A few days ago we were having dinner with friends when the conversation turned to a mutual acquaintance. "I find her very difficult to like," one friend said. "She's very spoilt…"
"Self-absorbed," another agreed. "She doesn't share, she's opinionated and she never listens to other people's views…"
And then the killer line. "Of course, it's not surprising because she's an only child…"
There was a silence for a moment and then my husband said: "Nicola is an only child."
Another silence. Then lots of people talking at once: "Oh well, you're the exception that proves the rule…"
It was lucky they said that because otherwise they would have been wearing the delicious apricot and vanilla pudding I had made rather than eating it, and if that's spoilt behaviour then I put my hand up.
It wasn't the first time I had come up against prejudice against only children but it was the most blatant example and it certainly made me think. As a writer I have sometimes used birth order when I've been fleshing out my characters. The heroine of my next book, Whisper of Scandal, is the eldest of three girls and makes a spectacular escape from caring for her younger sisters by running off with an out-and-out cad. In one of my early books there was some vicious sibling rivalry going on between two sisters.
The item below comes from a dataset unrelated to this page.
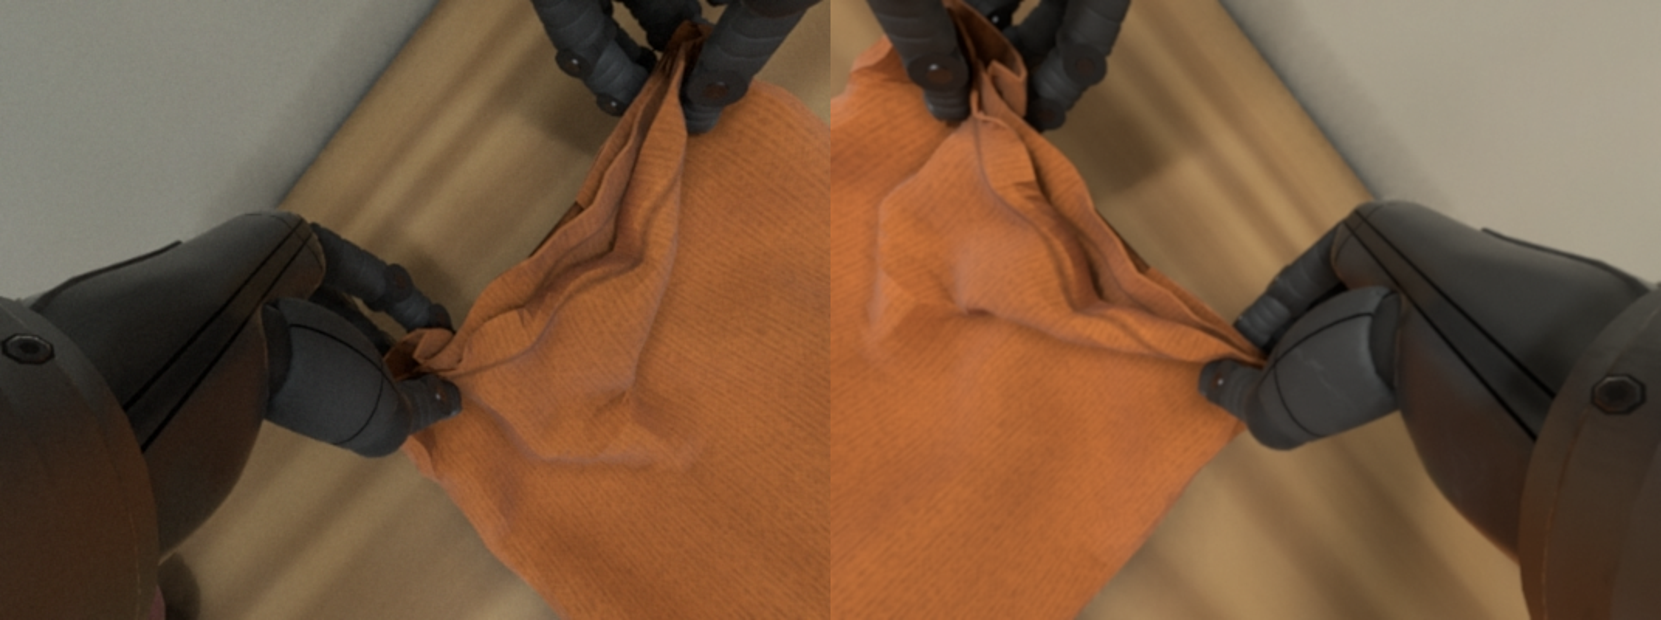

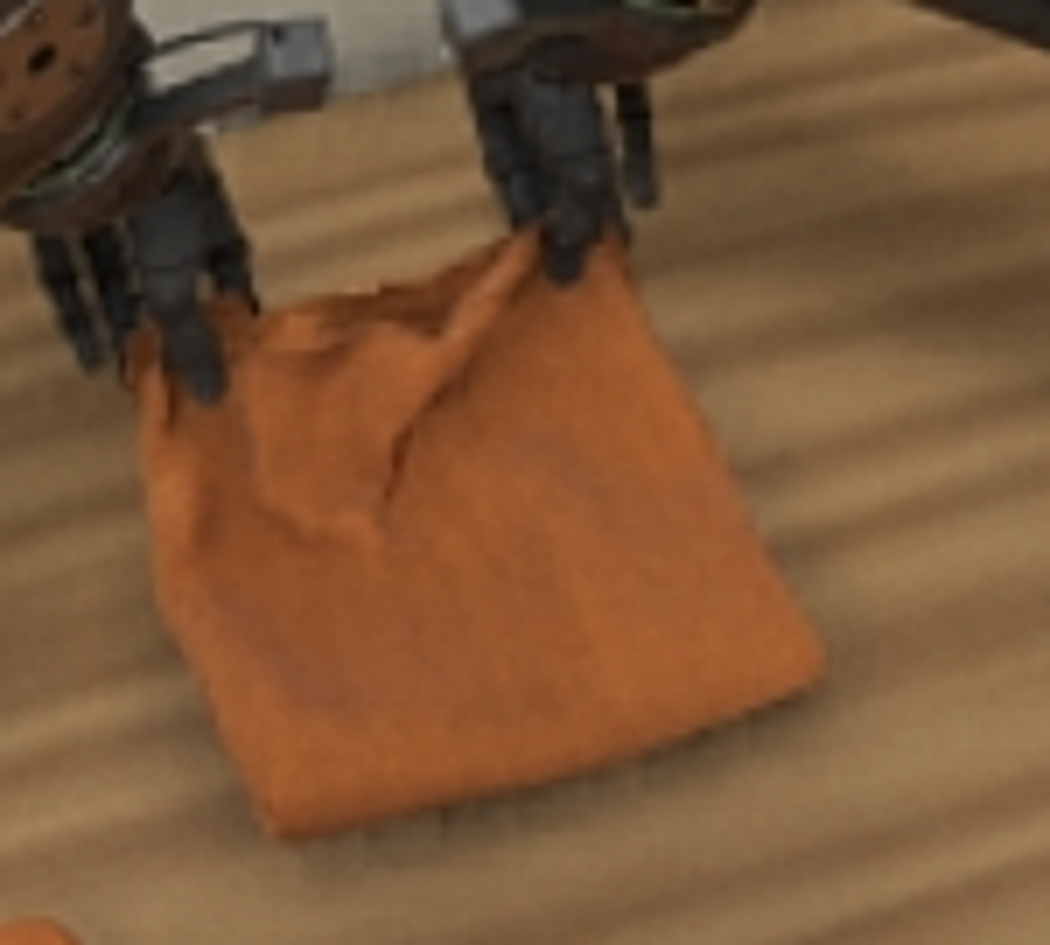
Generalisations about birth order include:
The most responsiblity is given to the eldest child. They develop strong leadership qualities. However they also have to bear the brunt of strong parental supervision and heavy parental expectations. Most family photo albums apparently feature twice as many pictures of the eldest child as of their siblings, particularly when they are babies or toddlers. They are the trailblazers. Famous firstborn children include Winston Churchill, EM Forster, Danielle Steel, – and David Copperfield.
The middle child or children can get squeezed out. They are born into a competitive atmosphere and often behave in the opposite way to the eldest. If the eldest is a high-achiever they may be a trouble-maker, choosing to make their mark in unconventional ways. if the eldest is academic, they will turn to another area in which to excel. They can also be the peace-maker and the one with the most friends. Famous middle children include Princess Diana, Henry VIII and Bill Gates.
The youngest is supposedly indulged and spoiled, the baby of the family who can get away with all the things that their siblings could not. I found it quite difficult to find a list of famous youngest children when I was searching, which was a bit puzzling. The whole birth order thing seems to be skewed to proving its own point ie that it's the firstborn who become famous.
So what do you think? Are you an only, a firstborn or one of a big family? How has that affected you? What about twins? And are theories like birth order useful tools for a writer in developing character or simply too stereotypical?